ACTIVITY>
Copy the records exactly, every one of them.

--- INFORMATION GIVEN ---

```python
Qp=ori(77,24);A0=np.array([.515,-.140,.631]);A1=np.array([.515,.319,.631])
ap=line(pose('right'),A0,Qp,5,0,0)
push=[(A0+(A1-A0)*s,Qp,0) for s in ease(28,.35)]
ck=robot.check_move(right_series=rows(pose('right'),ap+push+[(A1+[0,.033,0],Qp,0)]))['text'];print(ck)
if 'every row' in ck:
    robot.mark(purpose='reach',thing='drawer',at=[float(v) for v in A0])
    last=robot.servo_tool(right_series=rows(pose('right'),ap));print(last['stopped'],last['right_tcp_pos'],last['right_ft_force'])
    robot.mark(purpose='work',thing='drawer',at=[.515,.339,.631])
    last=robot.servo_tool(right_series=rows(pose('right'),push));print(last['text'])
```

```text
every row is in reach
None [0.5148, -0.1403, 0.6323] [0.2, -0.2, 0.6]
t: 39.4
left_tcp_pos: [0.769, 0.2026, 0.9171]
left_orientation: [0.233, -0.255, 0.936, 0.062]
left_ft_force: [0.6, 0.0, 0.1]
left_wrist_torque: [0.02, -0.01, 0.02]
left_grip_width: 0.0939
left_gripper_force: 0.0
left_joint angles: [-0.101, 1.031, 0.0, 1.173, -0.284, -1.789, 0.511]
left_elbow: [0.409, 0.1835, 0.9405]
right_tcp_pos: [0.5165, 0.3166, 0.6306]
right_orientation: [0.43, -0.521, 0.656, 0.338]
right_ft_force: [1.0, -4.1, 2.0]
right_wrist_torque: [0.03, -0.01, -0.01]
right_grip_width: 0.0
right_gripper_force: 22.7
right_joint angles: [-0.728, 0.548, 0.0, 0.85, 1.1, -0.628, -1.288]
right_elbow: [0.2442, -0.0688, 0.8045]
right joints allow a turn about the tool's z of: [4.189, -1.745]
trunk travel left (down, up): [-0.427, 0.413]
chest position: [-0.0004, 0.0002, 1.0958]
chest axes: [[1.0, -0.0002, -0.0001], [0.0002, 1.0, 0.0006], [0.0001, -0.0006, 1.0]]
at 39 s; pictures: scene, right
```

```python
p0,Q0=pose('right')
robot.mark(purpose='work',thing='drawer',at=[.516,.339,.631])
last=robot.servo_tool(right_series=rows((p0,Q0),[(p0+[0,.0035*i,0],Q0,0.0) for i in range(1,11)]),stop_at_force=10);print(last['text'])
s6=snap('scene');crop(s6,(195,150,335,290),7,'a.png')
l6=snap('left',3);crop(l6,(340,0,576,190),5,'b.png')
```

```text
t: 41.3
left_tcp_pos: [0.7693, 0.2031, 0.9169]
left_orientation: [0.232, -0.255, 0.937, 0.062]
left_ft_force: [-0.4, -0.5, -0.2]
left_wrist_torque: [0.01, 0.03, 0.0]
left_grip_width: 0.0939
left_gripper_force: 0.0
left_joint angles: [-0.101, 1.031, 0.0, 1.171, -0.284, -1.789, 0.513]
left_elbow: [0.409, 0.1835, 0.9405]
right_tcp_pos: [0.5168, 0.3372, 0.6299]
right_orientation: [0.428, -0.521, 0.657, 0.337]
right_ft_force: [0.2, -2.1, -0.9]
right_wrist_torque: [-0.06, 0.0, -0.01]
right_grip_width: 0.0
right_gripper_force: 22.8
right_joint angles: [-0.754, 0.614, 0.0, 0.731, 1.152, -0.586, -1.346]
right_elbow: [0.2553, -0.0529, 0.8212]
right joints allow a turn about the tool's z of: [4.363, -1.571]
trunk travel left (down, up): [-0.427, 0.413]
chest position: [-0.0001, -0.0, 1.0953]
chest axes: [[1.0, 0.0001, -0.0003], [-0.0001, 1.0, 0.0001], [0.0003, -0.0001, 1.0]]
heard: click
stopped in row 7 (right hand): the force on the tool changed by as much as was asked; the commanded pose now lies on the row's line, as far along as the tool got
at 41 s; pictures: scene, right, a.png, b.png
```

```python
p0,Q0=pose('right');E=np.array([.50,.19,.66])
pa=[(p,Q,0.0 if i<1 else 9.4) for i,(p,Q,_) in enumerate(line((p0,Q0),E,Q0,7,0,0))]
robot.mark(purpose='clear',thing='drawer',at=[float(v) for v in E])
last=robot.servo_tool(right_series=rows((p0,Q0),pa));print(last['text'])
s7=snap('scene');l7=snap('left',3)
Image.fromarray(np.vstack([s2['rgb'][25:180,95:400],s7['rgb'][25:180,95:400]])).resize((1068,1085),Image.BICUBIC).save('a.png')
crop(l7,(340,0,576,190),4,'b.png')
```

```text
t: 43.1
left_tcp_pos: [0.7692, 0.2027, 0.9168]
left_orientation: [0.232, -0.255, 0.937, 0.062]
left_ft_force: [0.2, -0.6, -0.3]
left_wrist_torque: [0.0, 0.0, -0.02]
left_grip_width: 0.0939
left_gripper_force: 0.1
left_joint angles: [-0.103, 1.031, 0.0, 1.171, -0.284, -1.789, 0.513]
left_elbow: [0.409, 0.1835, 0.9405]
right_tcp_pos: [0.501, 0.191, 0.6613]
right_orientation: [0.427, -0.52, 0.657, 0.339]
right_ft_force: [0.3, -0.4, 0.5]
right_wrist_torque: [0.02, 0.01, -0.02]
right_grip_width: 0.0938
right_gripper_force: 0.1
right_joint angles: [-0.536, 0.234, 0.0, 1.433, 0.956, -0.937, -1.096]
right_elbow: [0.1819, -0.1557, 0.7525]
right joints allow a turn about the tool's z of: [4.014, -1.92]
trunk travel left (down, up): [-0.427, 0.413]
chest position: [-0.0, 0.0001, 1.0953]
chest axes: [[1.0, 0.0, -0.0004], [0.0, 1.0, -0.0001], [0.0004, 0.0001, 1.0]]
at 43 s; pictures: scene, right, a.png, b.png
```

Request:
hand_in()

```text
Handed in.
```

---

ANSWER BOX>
```python
Qp=ori(77,24);A0=np.array([.515,-.140,.631]);A1=np.array([.515,.319,.631])
ap=line(pose('right'),A0,Qp,5,0,0)
push=[(A0+(A1-A0)*s,Qp,0) for s in ease(28,.35)]
ck=robot.check_move(right_series=rows(pose('right'),ap+push+[(A1+[0,.033,0],Qp,0)]))['text'];print(ck)
if 'every row' in ck:
    robot.mark(purpose='reach',thing='drawer',at=[float(v) for v in A0])
    last=robot.servo_tool(right_series=rows(pose('right'),ap));print(last['stopped'],last['right_tcp_pos'],last['right_ft_force'])
    robot.mark(purpose='work',thing='drawer',at=[.515,.339,.631])
    last=robot.servo_tool(right_series=rows(pose('right'),push));print(last['text'])
```

```text
every row is in reach
None [0.5148, -0.1403, 0.6323] [0.2, -0.2, 0.6]
t: 39.4
left_tcp_pos: [0.769, 0.2026, 0.9171]
left_orientation: [0.233, -0.255, 0.936, 0.062]
left_ft_force: [0.6, 0.0, 0.1]
left_wrist_torque: [0.02, -0.01, 0.02]
left_grip_width: 0.0939
left_gripper_force: 0.0
left_joint angles: [-0.101, 1.031, 0.0, 1.173, -0.284, -1.789, 0.511]
left_elbow: [0.409, 0.1835, 0.9405]
right_tcp_pos: [0.5165, 0.3166, 0.6306]
right_orientation: [0.43, -0.521, 0.656, 0.338]
right_ft_force: [1.0, -4.1, 2.0]
right_wrist_torque: [0.03, -0.01, -0.01]
right_grip_width: 0.0
right_gripper_force: 22.7
right_joint angles: [-0.728, 0.548, 0.0, 0.85, 1.1, -0.628, -1.288]
right_elbow: [0.2442, -0.0688, 0.8045]
right joints allow a turn about the tool's z of: [4.189, -1.745]
trunk travel left (down, up): [-0.427, 0.413]
chest position: [-0.0004, 0.0002, 1.0958]
chest axes: [[1.0, -0.0002, -0.0001], [0.0002, 1.0, 0.0006], [0.0001, -0.0006, 1.0]]
at 39 s; pictures: scene, right
```

```python
p0,Q0=pose('right')
robot.mark(purpose='work',thing='drawer',at=[.516,.339,.631])
last=robot.servo_tool(right_series=rows((p0,Q0),[(p0+[0,.0035*i,0],Q0,0.0) for i in range(1,11)]),stop_at_force=10);print(last['text'])
s6=snap('scene');crop(s6,(195,150,335,290),7,'a.png')
l6=snap('left',3);crop(l6,(340,0,576,190),5,'b.png')
```

```text
t: 41.3
left_tcp_pos: [0.7693, 0.2031, 0.9169]
left_orientation: [0.232, -0.255, 0.937, 0.062]
left_ft_force: [-0.4, -0.5, -0.2]
left_wrist_torque: [0.01, 0.03, 0.0]
left_grip_width: 0.0939
left_gripper_force: 0.0
left_joint angles: [-0.101, 1.031, 0.0, 1.171, -0.284, -1.789, 0.513]
left_elbow: [0.409, 0.1835, 0.9405]
right_tcp_pos: [0.5168, 0.3372, 0.6299]
right_orientation: [0.428, -0.521, 0.657, 0.337]
right_ft_force: [0.2, -2.1, -0.9]
right_wrist_torque: [-0.06, 0.0, -0.01]
right_grip_width: 0.0
right_gripper_force: 22.8
right_joint angles: [-0.754, 0.614, 0.0, 0.731, 1.152, -0.586, -1.346]
right_elbow: [0.2553, -0.0529, 0.8212]
right joints allow a turn about the tool's z of: [4.363, -1.571]
trunk travel left (down, up): [-0.427, 0.413]
chest position: [-0.0001, -0.0, 1.0953]
chest axes: [[1.0, 0.0001, -0.0003], [-0.0001, 1.0, 0.0001], [0.0003, -0.0001, 1.0]]
heard: click
stopped in row 7 (right hand): the force on the tool changed by as much as was asked; the commanded pose now lies on the row's line, as far along as the tool got
at 41 s; pictures: scene, right, a.png, b.png
```

```python
p0,Q0=pose('right');E=np.array([.50,.19,.66])
pa=[(p,Q,0.0 if i<1 else 9.4) for i,(p,Q,_) in enumerate(line((p0,Q0),E,Q0,7,0,0))]
robot.mark(purpose='clear',thing='drawer',at=[float(v) for v in E])
last=robot.servo_tool(right_series=rows((p0,Q0),pa));print(last['text'])
s7=snap('scene');l7=snap('left',3)
Image.fromarray(np.vstack([s2['rgb'][25:180,95:400],s7['rgb'][25:180,95:400]])).resize((1068,1085),Image.BICUBIC).save('a.png')
crop(l7,(340,0,576,190),4,'b.png')
```

```text
t: 43.1
left_tcp_pos: [0.7692, 0.2027, 0.9168]
left_orientation: [0.232, -0.255, 0.937, 0.062]
left_ft_force: [0.2, -0.6, -0.3]
left_wrist_torque: [0.0, 0.0, -0.02]
left_grip_width: 0.0939
left_gripper_force: 0.1
left_joint angles: [-0.103, 1.031, 0.0, 1.171, -0.284, -1.789, 0.513]
left_elbow: [0.409, 0.1835, 0.9405]
right_tcp_pos: [0.501, 0.191, 0.6613]
right_orientation: [0.427, -0.52, 0.657, 0.339]
right_ft_force: [0.3, -0.4, 0.5]
right_wrist_torque: [0.02, 0.01, -0.02]
right_grip_width: 0.0938
right_gripper_force: 0.1
right_joint angles: [-0.536, 0.234, 0.0, 1.433, 0.956, -0.937, -1.096]
right_elbow: [0.1819, -0.1557, 0.7525]
right joints allow a turn about the tool's z of: [4.014, -1.92]
trunk travel left (down, up): [-0.427, 0.413]
chest position: [-0.0, 0.0001, 1.0953]
chest axes: [[1.0, 0.0, -0.0004], [0.0, 1.0, -0.0001], [0.0004, 0.0001, 1.0]]
at 43 s; pictures: scene, right, a.png, b.png
```

Request:
hand_in()

```text
Handed in.
```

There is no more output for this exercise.